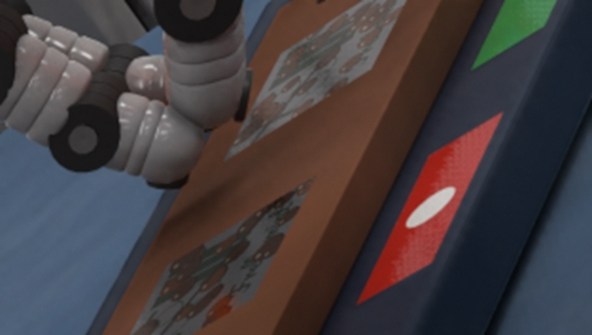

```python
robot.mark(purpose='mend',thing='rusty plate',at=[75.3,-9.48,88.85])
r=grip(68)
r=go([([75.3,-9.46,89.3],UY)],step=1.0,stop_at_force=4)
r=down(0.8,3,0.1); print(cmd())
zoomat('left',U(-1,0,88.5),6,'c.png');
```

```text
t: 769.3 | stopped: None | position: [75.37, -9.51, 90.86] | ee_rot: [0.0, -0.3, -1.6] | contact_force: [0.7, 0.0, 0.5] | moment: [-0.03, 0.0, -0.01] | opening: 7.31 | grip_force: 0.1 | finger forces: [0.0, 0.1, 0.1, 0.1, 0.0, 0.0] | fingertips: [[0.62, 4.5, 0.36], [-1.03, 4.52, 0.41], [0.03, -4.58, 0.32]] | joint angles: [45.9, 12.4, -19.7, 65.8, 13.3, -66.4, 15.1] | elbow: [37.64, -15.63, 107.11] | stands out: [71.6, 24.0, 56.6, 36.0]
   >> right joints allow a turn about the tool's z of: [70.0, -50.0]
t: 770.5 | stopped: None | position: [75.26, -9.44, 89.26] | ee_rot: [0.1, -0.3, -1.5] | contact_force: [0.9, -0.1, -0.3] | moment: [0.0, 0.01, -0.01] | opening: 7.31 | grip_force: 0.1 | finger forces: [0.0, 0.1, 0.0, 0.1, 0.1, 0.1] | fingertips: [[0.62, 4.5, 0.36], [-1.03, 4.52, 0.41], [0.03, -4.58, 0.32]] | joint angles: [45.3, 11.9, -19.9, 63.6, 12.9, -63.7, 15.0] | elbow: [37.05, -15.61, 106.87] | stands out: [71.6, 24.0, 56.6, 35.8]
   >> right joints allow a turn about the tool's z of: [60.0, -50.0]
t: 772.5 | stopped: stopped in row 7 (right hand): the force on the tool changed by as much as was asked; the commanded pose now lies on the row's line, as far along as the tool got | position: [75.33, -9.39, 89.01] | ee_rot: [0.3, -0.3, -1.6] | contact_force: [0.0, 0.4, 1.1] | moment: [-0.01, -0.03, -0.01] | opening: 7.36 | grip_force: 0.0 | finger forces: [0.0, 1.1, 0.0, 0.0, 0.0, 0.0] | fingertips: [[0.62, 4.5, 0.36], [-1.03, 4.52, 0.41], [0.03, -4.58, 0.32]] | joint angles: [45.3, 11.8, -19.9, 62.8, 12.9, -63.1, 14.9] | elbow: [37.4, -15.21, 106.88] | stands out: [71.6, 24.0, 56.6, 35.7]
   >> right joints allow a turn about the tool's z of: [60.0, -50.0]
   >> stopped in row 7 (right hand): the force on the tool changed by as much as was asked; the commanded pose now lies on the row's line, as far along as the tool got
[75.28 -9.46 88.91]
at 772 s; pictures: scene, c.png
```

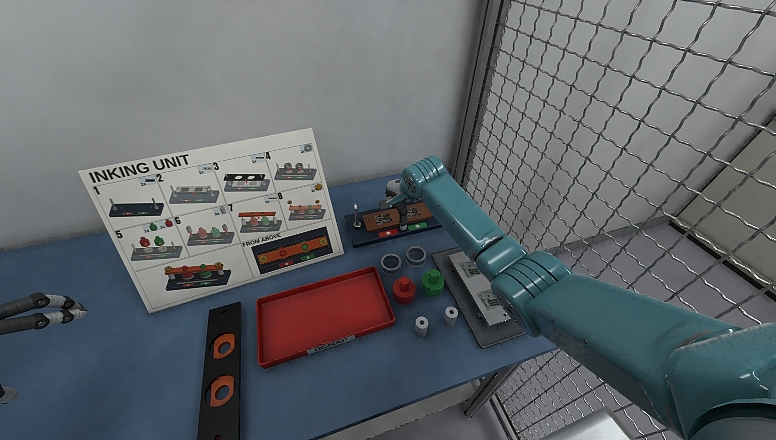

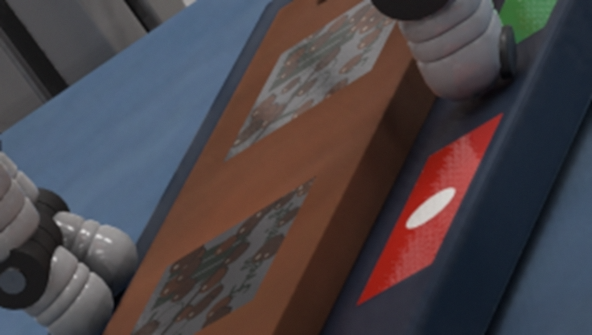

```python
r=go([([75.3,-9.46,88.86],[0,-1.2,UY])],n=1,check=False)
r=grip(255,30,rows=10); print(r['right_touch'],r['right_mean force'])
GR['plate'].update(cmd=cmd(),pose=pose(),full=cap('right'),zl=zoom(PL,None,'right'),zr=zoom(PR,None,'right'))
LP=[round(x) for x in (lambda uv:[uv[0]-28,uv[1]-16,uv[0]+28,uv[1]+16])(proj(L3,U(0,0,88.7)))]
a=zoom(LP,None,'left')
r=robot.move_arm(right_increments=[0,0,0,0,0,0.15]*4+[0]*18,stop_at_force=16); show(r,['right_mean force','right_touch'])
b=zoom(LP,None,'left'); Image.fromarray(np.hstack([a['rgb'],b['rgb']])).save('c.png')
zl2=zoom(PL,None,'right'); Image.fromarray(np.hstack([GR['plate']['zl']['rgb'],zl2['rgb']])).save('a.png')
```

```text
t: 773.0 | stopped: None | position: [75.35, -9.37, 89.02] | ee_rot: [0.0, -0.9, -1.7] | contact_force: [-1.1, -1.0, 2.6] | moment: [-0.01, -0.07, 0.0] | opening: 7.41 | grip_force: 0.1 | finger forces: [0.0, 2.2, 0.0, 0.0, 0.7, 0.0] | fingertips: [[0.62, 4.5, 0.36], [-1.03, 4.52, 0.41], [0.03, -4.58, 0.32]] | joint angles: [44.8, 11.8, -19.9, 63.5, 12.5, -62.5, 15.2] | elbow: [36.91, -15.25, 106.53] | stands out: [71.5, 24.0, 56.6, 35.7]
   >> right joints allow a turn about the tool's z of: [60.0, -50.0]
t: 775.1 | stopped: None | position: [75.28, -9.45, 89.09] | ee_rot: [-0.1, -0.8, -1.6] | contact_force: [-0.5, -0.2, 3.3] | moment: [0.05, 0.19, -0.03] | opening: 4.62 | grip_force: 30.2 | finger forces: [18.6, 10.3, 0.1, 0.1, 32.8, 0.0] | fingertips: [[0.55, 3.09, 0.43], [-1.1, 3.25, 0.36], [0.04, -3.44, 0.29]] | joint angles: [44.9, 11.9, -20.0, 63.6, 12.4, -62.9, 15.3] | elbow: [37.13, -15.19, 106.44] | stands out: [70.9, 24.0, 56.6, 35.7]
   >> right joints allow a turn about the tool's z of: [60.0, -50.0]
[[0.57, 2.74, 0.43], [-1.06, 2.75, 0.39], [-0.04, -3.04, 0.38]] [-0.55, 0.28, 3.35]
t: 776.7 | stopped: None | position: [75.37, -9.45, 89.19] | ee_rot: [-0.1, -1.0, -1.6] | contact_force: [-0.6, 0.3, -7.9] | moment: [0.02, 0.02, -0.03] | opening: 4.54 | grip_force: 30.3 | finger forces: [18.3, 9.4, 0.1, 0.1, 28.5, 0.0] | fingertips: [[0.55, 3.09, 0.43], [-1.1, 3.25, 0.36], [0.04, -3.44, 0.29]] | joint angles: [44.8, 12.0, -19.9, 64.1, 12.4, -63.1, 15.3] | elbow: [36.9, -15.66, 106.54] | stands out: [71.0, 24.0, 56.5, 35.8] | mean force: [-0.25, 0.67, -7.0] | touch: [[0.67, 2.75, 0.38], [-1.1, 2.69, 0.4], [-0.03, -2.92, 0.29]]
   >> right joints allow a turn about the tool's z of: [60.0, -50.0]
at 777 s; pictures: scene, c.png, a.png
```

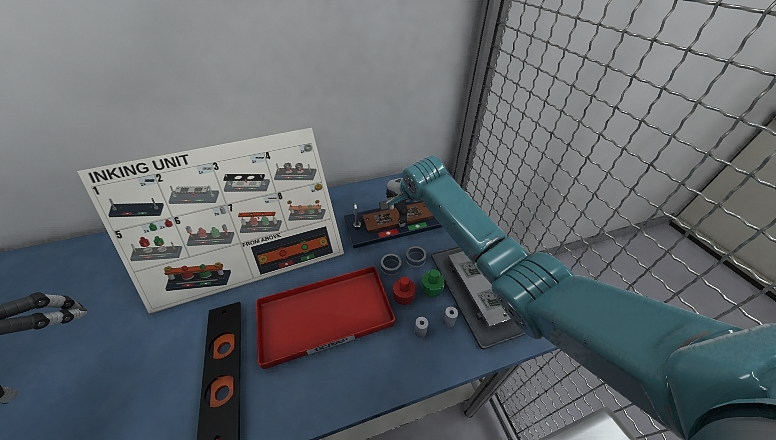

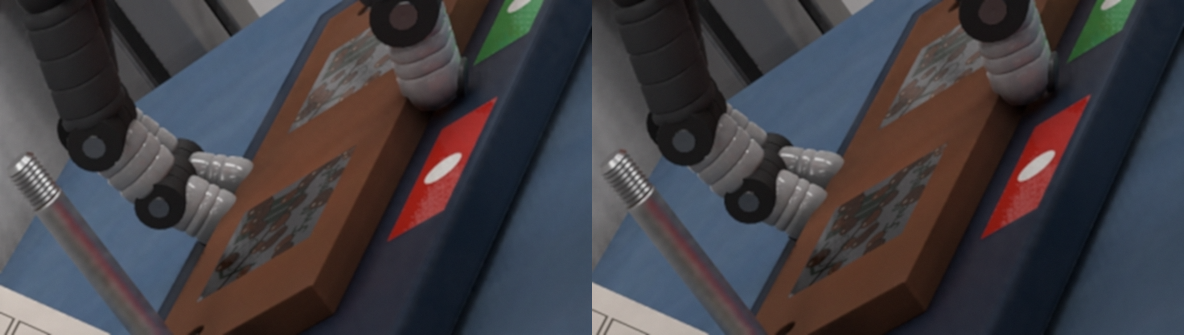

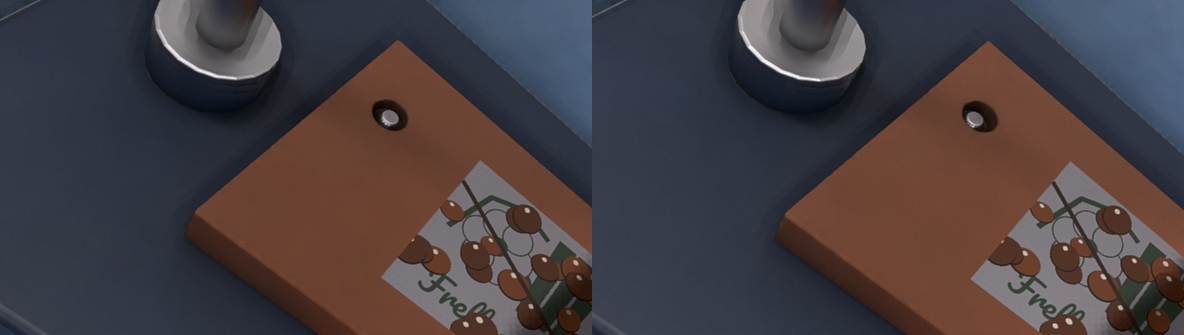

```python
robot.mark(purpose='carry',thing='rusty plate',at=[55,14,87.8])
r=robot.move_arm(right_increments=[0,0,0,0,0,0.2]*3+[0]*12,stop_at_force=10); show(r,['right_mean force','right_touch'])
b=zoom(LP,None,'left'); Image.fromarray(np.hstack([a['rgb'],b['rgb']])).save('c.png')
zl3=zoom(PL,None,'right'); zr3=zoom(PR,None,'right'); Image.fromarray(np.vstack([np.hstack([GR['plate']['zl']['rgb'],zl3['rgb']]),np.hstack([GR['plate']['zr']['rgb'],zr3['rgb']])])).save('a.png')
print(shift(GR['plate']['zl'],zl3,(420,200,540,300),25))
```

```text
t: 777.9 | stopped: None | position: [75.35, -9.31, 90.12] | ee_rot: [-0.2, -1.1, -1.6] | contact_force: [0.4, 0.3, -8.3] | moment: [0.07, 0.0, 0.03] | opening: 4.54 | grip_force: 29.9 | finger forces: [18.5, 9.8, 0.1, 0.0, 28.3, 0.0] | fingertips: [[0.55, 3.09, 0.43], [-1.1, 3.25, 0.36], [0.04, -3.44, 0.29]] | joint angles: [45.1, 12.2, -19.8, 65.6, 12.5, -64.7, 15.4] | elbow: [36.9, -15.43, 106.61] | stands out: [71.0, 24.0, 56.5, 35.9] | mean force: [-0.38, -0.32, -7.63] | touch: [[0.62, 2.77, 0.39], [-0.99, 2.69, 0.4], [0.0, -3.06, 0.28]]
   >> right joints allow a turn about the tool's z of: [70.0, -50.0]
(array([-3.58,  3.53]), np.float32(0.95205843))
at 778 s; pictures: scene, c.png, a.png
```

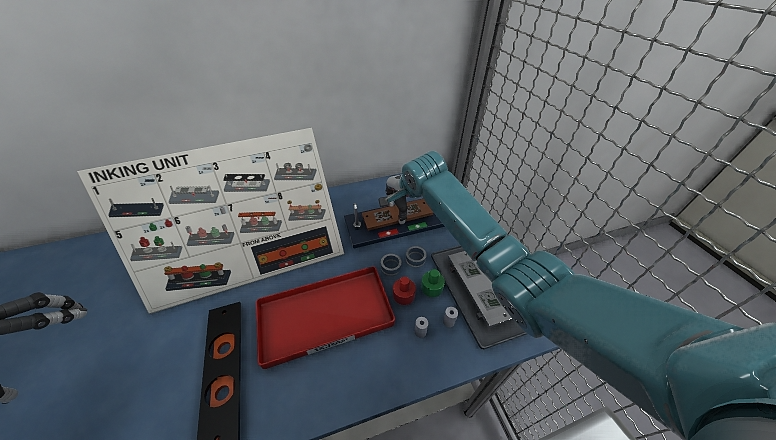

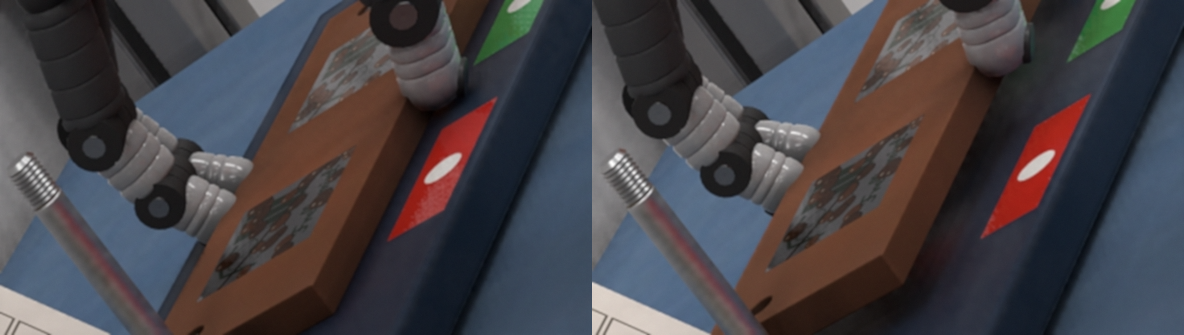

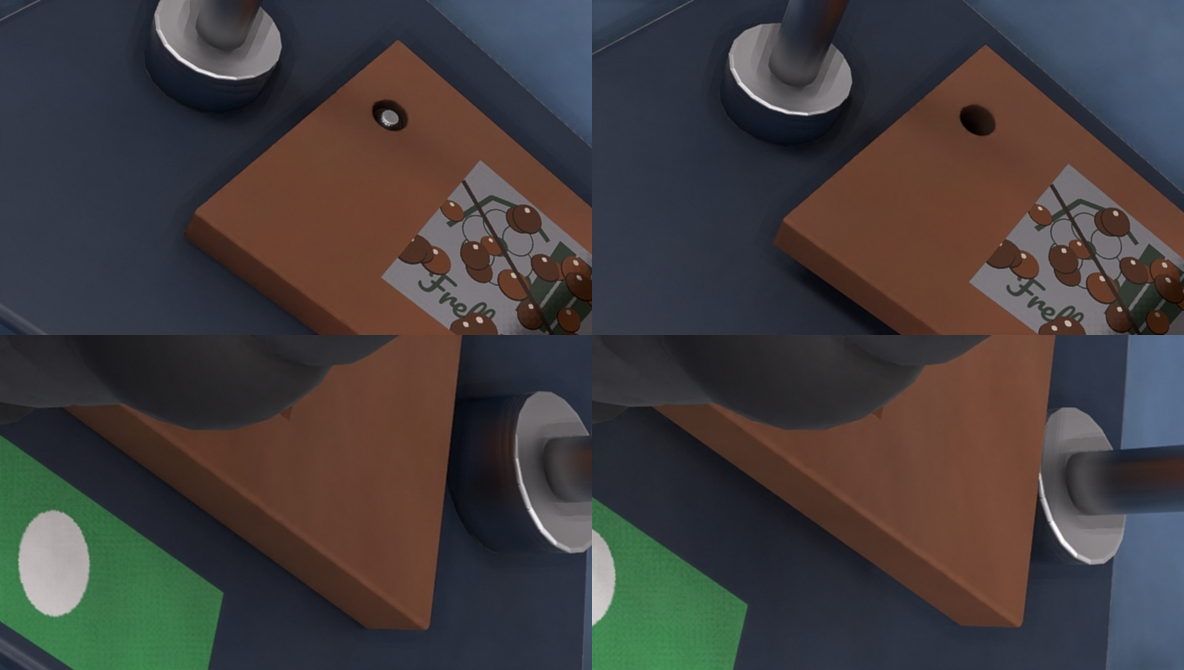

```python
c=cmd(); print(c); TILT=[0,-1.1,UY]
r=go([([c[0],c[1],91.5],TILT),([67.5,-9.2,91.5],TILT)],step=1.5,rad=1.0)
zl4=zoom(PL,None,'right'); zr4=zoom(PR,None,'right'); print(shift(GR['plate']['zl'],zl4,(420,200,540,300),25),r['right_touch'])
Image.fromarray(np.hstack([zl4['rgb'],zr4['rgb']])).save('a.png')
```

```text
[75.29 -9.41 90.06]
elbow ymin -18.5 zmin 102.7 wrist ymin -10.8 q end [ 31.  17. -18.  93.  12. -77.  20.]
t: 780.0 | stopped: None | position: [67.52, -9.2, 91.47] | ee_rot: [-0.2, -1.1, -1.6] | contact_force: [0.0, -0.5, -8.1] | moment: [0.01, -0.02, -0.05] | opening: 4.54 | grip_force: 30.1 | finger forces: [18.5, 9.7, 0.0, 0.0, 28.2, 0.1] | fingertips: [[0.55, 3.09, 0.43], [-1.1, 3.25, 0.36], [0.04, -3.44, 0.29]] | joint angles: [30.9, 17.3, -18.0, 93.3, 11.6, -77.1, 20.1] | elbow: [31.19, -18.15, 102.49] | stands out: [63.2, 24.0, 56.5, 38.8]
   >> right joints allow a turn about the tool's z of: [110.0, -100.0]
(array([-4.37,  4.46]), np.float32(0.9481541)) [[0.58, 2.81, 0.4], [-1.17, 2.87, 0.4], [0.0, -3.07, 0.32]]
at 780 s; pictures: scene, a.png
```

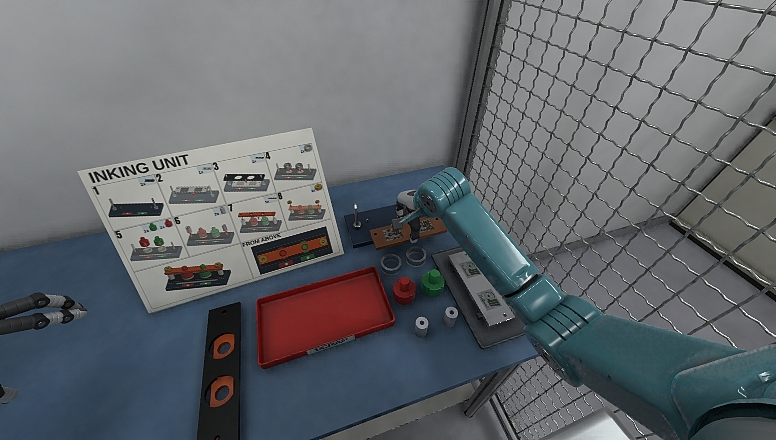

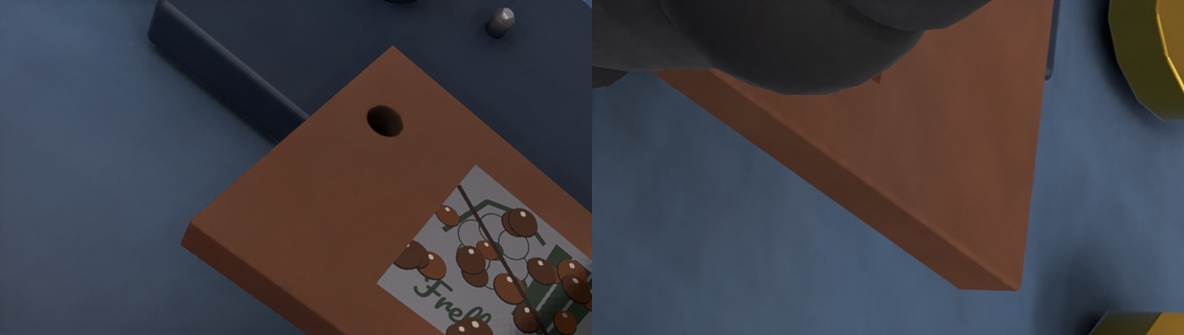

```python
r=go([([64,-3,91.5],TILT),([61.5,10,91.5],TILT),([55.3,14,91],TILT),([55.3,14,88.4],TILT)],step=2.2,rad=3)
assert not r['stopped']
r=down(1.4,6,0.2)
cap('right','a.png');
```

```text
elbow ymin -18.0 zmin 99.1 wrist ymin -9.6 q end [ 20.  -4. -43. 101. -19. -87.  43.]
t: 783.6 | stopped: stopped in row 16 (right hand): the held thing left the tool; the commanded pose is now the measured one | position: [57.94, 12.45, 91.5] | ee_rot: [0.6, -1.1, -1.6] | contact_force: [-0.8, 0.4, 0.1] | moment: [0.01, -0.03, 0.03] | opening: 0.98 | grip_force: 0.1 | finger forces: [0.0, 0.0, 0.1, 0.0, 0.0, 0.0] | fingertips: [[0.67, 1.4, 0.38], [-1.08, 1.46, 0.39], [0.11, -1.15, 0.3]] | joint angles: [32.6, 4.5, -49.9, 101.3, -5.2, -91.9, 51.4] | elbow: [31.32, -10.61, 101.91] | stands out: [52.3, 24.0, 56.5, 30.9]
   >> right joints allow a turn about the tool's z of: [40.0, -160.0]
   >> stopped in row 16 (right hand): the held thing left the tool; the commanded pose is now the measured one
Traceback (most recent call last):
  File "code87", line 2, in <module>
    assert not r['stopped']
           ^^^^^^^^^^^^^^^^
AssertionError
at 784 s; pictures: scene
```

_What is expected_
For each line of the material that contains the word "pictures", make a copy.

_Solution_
at 772 s; pictures: scene, c.png
at 777 s; pictures: scene, c.png, a.png
at 778 s; pictures: scene, c.png, a.png
at 780 s; pictures: scene, a.png
at 784 s; pictures: scene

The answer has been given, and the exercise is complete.